How climate could affect your insurance

In a world of climate change deniers and activists, it's impossible for most of the population not to be aware of the on-going climate change debate. Do we, or do we not make sure that our homes and other permanent structures are both capable of withstanding weather-related natural disasters which may cause income and possession loss?
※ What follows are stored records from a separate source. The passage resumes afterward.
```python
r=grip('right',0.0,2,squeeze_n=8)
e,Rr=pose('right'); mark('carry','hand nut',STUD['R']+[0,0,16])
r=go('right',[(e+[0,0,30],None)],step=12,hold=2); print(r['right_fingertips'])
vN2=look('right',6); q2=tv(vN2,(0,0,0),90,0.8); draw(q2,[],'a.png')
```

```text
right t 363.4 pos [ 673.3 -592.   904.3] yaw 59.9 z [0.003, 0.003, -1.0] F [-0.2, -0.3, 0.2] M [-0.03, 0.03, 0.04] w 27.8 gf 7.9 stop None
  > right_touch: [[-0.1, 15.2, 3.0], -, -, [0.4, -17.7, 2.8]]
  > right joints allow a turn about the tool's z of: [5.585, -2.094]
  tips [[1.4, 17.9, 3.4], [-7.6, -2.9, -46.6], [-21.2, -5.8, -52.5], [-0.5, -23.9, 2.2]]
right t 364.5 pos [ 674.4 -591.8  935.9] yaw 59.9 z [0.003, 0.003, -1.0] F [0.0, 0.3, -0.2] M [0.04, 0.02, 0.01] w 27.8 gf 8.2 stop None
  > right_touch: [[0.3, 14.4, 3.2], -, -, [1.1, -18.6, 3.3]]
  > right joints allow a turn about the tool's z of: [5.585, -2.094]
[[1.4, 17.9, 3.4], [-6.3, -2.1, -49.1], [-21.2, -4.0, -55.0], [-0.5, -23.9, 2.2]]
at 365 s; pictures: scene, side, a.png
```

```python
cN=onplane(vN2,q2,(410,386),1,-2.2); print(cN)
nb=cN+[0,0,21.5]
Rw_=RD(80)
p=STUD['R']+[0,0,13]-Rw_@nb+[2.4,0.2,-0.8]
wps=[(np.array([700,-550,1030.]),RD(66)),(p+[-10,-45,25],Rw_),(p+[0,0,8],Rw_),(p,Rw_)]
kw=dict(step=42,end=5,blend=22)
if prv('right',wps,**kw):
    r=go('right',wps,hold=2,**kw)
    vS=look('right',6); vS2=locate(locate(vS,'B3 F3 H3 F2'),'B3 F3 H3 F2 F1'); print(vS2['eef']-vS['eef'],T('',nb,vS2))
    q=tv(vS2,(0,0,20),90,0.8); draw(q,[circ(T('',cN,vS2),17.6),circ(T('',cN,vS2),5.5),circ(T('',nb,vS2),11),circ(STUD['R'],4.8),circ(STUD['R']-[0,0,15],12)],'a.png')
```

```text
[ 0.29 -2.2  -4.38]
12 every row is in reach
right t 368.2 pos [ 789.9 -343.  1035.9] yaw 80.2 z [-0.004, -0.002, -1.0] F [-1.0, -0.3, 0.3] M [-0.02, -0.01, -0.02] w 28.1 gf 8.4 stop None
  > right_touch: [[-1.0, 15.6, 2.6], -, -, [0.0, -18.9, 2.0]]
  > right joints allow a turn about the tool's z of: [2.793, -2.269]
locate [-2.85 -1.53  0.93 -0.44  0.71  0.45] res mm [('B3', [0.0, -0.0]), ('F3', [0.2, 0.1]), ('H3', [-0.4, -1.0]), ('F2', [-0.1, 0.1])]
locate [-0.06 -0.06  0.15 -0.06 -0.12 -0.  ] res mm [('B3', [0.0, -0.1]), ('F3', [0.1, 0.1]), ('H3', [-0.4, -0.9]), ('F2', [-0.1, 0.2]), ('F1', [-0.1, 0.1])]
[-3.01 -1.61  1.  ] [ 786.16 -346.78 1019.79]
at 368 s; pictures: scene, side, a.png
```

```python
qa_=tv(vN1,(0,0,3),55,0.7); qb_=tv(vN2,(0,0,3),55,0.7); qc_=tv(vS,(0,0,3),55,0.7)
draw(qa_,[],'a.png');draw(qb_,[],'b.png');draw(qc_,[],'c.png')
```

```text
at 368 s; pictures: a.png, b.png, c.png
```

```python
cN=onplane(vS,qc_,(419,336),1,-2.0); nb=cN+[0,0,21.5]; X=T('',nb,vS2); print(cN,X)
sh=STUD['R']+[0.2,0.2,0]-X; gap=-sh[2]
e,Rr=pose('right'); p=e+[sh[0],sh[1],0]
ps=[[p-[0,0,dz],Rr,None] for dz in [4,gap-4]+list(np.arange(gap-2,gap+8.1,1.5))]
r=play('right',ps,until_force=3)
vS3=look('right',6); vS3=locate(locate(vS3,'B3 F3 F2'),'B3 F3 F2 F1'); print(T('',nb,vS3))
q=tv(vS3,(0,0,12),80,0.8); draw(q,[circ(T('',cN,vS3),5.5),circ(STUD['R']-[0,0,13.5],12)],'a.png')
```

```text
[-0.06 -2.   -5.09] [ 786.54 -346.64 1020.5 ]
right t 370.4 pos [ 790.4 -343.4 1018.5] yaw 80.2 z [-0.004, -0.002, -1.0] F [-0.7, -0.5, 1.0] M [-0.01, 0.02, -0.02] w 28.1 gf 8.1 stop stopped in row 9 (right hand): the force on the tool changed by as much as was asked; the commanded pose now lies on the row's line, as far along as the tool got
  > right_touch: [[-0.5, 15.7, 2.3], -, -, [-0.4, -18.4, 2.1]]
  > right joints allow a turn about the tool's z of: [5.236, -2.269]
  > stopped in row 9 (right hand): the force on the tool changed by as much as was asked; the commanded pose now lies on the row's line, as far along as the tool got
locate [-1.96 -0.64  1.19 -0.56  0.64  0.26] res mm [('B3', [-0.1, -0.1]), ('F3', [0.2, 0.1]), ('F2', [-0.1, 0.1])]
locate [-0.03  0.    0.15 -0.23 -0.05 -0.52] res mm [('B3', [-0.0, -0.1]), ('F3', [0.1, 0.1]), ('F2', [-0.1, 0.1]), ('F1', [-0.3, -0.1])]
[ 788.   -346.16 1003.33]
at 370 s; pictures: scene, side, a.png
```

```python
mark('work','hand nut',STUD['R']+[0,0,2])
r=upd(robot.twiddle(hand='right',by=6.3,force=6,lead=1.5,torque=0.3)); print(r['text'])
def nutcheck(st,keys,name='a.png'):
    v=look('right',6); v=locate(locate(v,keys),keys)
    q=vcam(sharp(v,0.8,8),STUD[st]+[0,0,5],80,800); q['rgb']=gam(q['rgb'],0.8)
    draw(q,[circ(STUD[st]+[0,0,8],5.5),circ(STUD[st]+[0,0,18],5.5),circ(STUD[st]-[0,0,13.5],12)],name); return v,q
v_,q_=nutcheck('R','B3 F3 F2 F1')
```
One of the industries most concerned with issues surrounding weather anomalies is the insurance industry. Every year, since 1970, statistics confirm a steady increase in the number of insurance claims when it comes to buildings and other man-made structures. Sometimes the damage caused by natural events is upwards of billions of rands. This is why the insurance industry considers damage caused by hail, storms and drought as something to focus their attention on in order to reduce the risk both for clients and themselves. In this sense, attempts have been made to provide the best Home Insurance deals while remaining mindful of the vulnerability profile (which includes the risk of natural disasters) of clients.

 

How climate could affect your insurance

 

Hail may not be high on the list but since its creation requires an environment with strong updrafts of air (the type found in tornado zones), it's a safe bet to make that hail hardly falls in calm weather. Hailstones can range in size from small, millimetre-sized stones to the largest measured hailstone at 47.3cm in circumference. It's also a safe bet that when the larger types of hailstones do fall, you don't want to be unprepared in terms of insurance. When conducting your Home and Buildings insurance comparisons before you sign on the dotted line, you should always keep in mind that most insurers consider hail and floods under comprehensive cover. This means you should look twice both at the policy and the fine-print.

 

However, if you ever find yourself in a situation where you're already stuck in a hailstorm and you're afraid that there will be ensuing damage to your car, there are basic tips which could reduce your claim:

  1. Move off the road as quickly as possible. Any place where there's shelter of some sort - whether it's underground parking or a petrol station should help reduce the damage to your car. If you can't find a sheltered place to park, stopping the car on the side of the road away from traffic is also a good alternative. Because of two little things call terminal velocity and inertia, the hailstone will always cause more damage to your car while it's moving than when it's standing still. In other words, a still car is a safer car.
  2. Once you arrive home and where you normally park has no shelter or garage, cover your car with a thick blanket or duvet to minimise the damage of hailstones.

 

In South Africa, we're lucky because our weather conditions remain consistent on an annual basis. Since South Africa is located in a subtropical part of the world and the temperature is buffered by oceans on all three sides of the country, we have mostly sunshine as our default weather pattern. We're prone to violent thunderstorms, which is why adding hail damage cover to your existing Home, Buildings or Motor Vehicle insurance policy is a good idea. After all, it’s better to be safer than sorry.